In a presentation to the council's environment committee yesterday, Dr Pottinger said that 39 wineries were monitored in the council's programme, 34 on the Wairau Plains, one north of Blenheim, and four in the Awatere area. Another six at the Riverlands and Cloudy Bay industrial zones are covered by trade wastewater requirements.
She said that to develop a more pro-active approach with industry, she made pre-vintage site visits to all wineries to meet the key staff responsible for the wastewater system and to set out the council's expectations for the season's monitoring programme.
A traffic light system is used for determining whether a winery operation is in compliance with its consent conditions or permitted activity standards.

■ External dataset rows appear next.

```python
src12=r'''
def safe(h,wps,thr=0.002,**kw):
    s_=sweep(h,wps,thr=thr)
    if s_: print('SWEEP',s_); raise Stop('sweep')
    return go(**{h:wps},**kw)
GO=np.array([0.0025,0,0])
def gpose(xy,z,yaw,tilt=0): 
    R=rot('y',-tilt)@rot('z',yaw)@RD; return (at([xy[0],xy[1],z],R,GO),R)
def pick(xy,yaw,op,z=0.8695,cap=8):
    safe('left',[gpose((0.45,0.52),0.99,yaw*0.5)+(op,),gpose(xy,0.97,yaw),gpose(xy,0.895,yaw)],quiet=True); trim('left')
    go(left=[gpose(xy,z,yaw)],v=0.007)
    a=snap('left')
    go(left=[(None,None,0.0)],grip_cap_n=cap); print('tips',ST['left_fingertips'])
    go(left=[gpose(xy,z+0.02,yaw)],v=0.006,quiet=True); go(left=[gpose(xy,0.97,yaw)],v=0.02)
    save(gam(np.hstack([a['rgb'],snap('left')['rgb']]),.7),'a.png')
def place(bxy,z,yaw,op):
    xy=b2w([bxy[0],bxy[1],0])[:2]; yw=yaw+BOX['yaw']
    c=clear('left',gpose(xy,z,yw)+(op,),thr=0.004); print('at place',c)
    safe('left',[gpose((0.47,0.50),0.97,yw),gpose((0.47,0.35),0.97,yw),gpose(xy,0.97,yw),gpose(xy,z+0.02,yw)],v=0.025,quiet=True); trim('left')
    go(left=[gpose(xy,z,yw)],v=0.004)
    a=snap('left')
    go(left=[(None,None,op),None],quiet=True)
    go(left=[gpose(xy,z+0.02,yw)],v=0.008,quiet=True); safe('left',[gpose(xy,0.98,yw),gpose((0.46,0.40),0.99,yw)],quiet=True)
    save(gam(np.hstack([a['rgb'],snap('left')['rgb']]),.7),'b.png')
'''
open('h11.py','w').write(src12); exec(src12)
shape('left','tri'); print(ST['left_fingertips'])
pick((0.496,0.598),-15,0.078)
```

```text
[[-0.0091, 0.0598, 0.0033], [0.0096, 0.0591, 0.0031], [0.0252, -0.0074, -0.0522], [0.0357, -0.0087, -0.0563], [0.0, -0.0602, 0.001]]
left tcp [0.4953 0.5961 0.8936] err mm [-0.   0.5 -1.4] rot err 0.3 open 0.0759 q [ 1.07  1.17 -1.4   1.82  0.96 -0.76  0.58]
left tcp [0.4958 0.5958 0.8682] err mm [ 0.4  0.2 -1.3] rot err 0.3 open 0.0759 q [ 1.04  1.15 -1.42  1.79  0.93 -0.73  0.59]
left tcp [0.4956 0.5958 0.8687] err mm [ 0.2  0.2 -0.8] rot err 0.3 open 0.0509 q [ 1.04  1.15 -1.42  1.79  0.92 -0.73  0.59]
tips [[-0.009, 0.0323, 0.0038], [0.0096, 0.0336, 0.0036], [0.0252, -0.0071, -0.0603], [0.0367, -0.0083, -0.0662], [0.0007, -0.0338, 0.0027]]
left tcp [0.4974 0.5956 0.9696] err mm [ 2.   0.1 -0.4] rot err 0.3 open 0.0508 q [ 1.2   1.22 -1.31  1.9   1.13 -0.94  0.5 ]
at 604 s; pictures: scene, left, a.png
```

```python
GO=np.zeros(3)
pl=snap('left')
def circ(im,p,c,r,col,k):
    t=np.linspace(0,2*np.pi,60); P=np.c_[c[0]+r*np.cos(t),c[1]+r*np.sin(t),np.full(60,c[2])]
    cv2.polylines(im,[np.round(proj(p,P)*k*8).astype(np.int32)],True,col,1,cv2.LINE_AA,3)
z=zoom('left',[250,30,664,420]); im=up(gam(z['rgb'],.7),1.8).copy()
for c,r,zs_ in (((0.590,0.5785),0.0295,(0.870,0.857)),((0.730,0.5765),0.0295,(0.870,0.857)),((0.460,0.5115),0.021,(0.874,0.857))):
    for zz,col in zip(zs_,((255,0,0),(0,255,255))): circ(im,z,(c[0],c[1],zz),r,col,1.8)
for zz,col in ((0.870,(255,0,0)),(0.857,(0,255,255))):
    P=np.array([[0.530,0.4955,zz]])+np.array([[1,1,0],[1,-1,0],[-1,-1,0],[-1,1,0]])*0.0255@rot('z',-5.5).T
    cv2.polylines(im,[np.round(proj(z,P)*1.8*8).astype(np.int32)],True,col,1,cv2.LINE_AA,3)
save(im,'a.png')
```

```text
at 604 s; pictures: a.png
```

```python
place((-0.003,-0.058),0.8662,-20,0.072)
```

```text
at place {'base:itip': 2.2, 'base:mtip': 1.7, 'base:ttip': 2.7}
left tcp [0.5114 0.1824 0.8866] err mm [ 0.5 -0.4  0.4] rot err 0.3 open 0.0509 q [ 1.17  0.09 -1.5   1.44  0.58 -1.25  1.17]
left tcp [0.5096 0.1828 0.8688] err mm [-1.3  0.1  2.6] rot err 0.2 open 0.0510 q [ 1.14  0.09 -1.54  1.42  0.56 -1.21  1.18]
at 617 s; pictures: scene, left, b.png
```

These conditions assessed as green are compliant and no action is required - 14 wineries, or 36 per cent, met this.
Conditions assessed as amber means some corrective actions are needed - 21 wineries, or 54 per cent, met that. The breaches included wastewater results for faecal coliform, pH or biological oxygen demand were not within allowable limits, discharge rates exceeded 10mm/day.
"Although all of these wineries provided records for the volumes of wastewater discharged, most did not keep clear and accurate daily records for volumes discharged. As such, discharge rates were estimations . . . Some of these wineries had ponding issues during the inspection," Dr Pottinger said.
Four wineries, or 10 per cent, were assessed as red, meaning significant remedial action was required.
"Allowable annual and daily discharge volumes and discharge rates were breached, only one of the two soil samples was taken, or wastewater samples were not provided . . . These breaches are not considered significant enough to warrant enforcement actions.
"Instead, for the 2012-13 season, the compliance group is taking an educative approach with wineries so there is greater understanding of the consent condition and plan rule requirements for discharging wastewater to land."
Dr Pottinger said three "red" wineries were about 2300 cubic metres over their annual discharge amounts, or consistently discharged more than the allowable amount over seven months of the year.
The worst one had inadvertently discharged 10,000 litres onto ground near a waterway, with the wastewater going into the water. That winery was given an abatement notice to stop discharging and issued an infringement notice.
It was later affected by floods, and had to truck "tens of thousands" of litres of wastewater to the council's sewerage system.
She said that wineries needed to upgrade their abilities to provide information to the council, and to know more about the conditions in their resource consents. More education on that would happen before the next vintage.
"Some even struggle with plan rules. I find that hard because I don't think they're hard to follow."
Council regulatory department manager Hans Versteegh said the wineries were now in a feedback loop.